В этом сказочном приобретении была только одна неприятность. Внешняя. С ней Игорь столкнулся в первый же вечер. Его буквально вышибла из дверей подъезда выходившая на улицу шумная компания. Выпихнули, и все. Игорь налетел взглядом на одного из молодцов. Другие просто не обратили на него внимания. А этот обратил… Стальной взгляд. Удивительно волевой. Так мог смотреть только хозяин . Игорь никогда не умел так расправляться взглядом с людьми. Его самого буквально сложило пополам. Это могло бы остаться всего лишь мелким, досадным происшествием, какими напичкана наша повседневность, и не более того, если бы чутье не подсказало новому хозяину профессорской квартиры, что его заметили . Заметили безжалостно и вовсе не равнодушно.

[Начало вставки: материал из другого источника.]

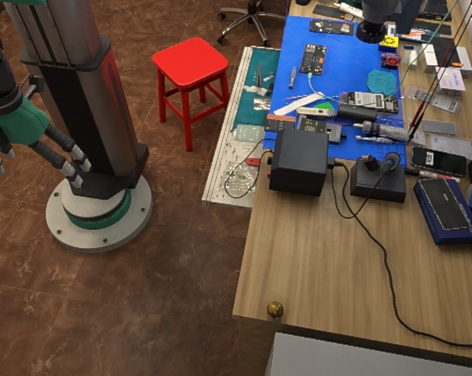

Во дворе бренчала гитара. Она пыталась изобразить душевную тоску при неразделенной любви. Тоска получалась визглявой и грамматически не совпадающей с русским языком. «Уголовно не наказуемо!» — почему-то подумал Игорь. И тут закричала девчонка. Игорь подошел к окну. Внизу двое парней тянули ее за руки.
Подонки! — кричала девушка. — Отпустите меня!

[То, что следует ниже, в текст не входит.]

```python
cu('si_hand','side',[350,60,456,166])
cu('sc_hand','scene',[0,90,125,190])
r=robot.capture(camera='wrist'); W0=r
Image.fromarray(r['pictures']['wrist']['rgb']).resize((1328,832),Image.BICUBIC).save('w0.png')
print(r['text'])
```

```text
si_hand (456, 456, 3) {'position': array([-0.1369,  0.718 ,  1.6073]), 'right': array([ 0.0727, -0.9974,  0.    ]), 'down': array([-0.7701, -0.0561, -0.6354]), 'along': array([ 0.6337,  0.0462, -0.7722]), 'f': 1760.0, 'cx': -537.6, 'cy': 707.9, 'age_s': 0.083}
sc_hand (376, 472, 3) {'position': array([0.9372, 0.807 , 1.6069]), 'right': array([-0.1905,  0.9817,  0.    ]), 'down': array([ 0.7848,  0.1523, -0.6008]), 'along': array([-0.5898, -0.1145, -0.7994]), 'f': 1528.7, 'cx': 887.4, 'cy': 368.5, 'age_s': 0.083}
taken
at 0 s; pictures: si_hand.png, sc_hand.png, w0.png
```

Должно быть, это была просто прохожая. Она вырвалась и под дружный смех дворовой компании заспешила прочь.
У подъезда остановилась «Волга». Из машины вышел какой-то пижон. Сложив пальцы рогаткой, он свистнул разгулявшейся молоди. Гитара тут же успокоилась.
Едем в парк Горького. Давай, живо!
Весь разгуляй набился в машину. Последней пропихнули гитару. Пижон стоял облокотясь на капот и докуривал папиросу. Вот он метнул окурок, поднял голову, и Игорь узнал его. Да, это был тот, «хозяин». С набриолиненным пробором и баками под Элвиса Престли. Хлопнула водительская дверца, и «Волга» откатила от подъезда.
«Черный Ритвер», — сказал сам себе Игорь. Где он слышал это имя? Не важно. Тот, внизу — Черный Ритвер…
Пришла медсестра. Сперва — утренний градусник. Порцию пенициллина потом. Градусники по утрам здесь ставят всем. Это как контрольный замер. Или показания приборов, которые снимают ежедневно, в одно и то же время.
Игорь вспомнил своего школьного физика. Слово «градусник» вызывало у того устойчивую, аллергическую реакцию.
«Термометр»! — шипел он языком удава, вперивая немигающий взгляд в бестолковую жертву.